Robustness of respiratory rhythm generation across dynamic regimes
Author(s) -
Jonathan E. Rubin,
Jeffrey C. Smith
Publication year - 2019
Publication title -
plos computational biology/plos computational biology
Language(s) - English
Resource type - Journals
SCImago Journal Rank - 2.628
H-Index - 182
eISSN - 1553-7358
pISSN - 1553-734X
DOI - 10.1371/journal.pcbi.1006860
Subject(s) - rhythm , robustness (evolution) , respiratory system , computer science , biology , medicine , genetics , anatomy , gene
A central issue in the study of the neural generation of respiratory rhythms is the role of the intrinsic pacemaking capabilities that some respiratory neurons exhibit. The debate on this issue has occurred in parallel to investigations of interactions among respiratory network neurons and how these contribute to respiratory behavior. In this computational study, we demonstrate how these two issues are inextricably linked.
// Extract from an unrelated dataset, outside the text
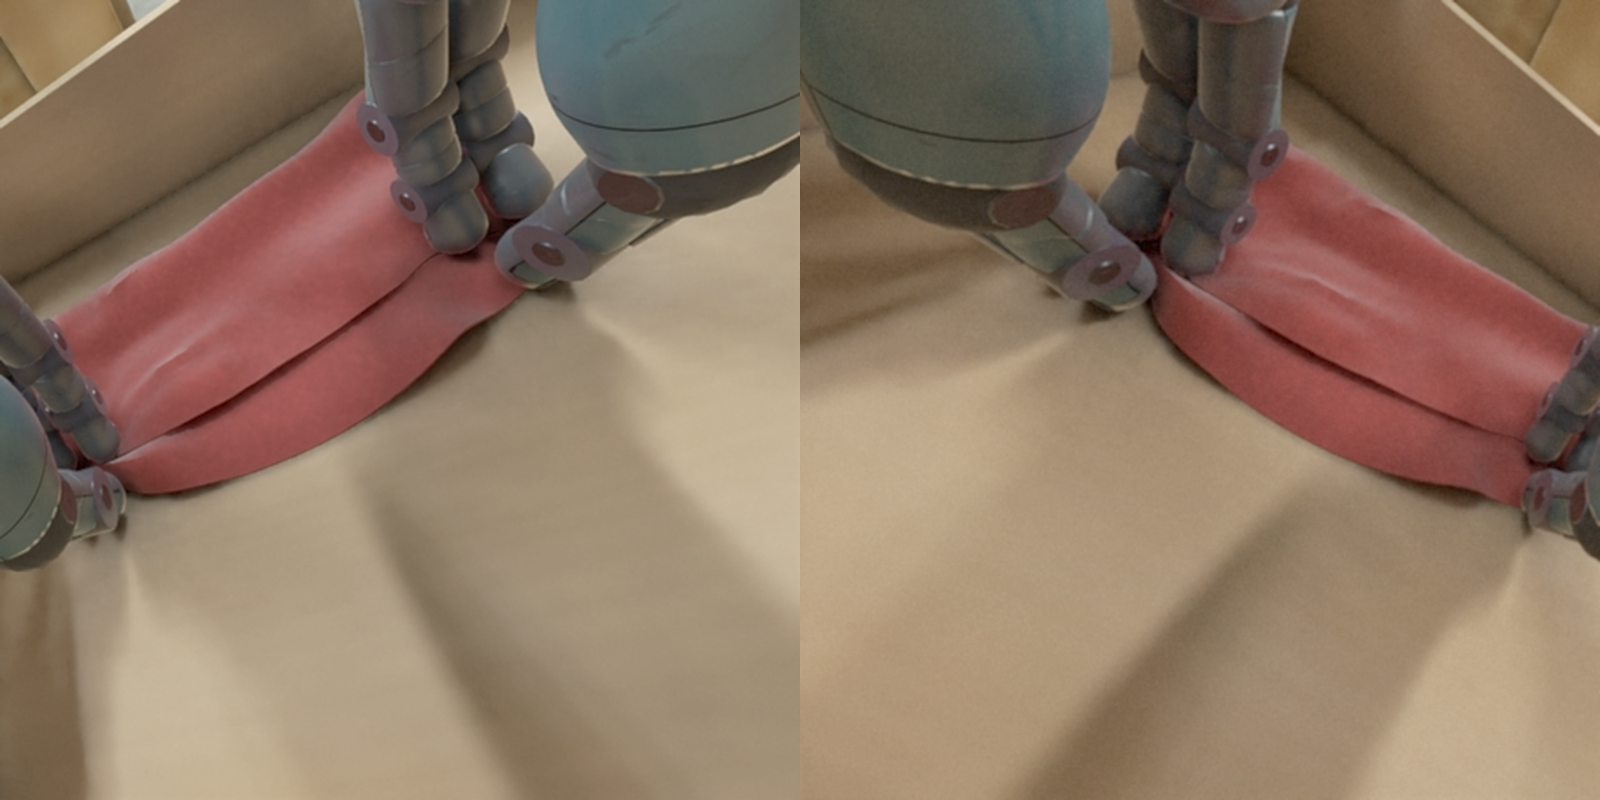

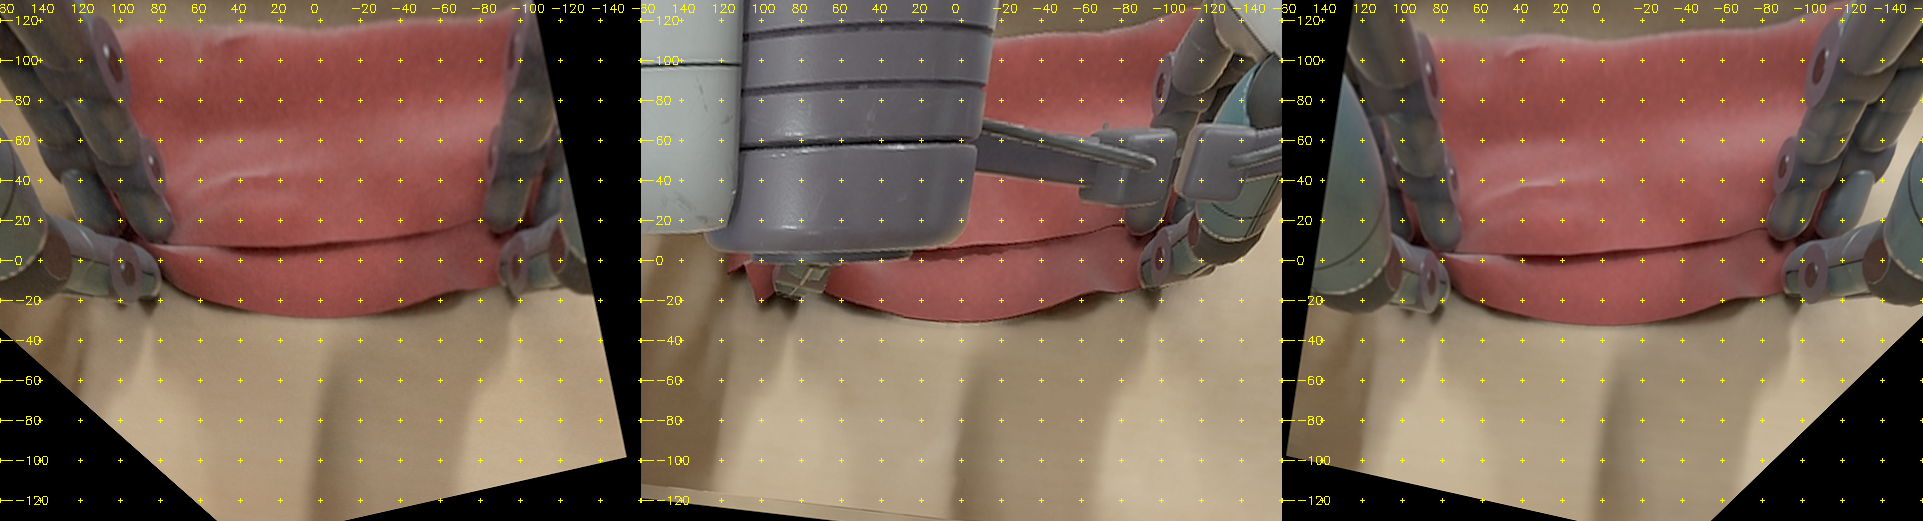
We use simulations and dynamical systems analysis to show that once a conditional respiratory pacemaker, which can be tuned across oscillatory and non-oscillatory dynamic regimes in isolation, is embedded into a respiratory network, its dynamics become masked: the network exhibits similar dynamical properties regardless of the conditional pacemaker node’s tuning, and that node’s outputs are dominated by network influences. Furthermore, the outputs of the respiratory central pattern generator as a whole are invariant to these changes of dynamical properties, which ensures flexible and robust performance over a wide dynamic range.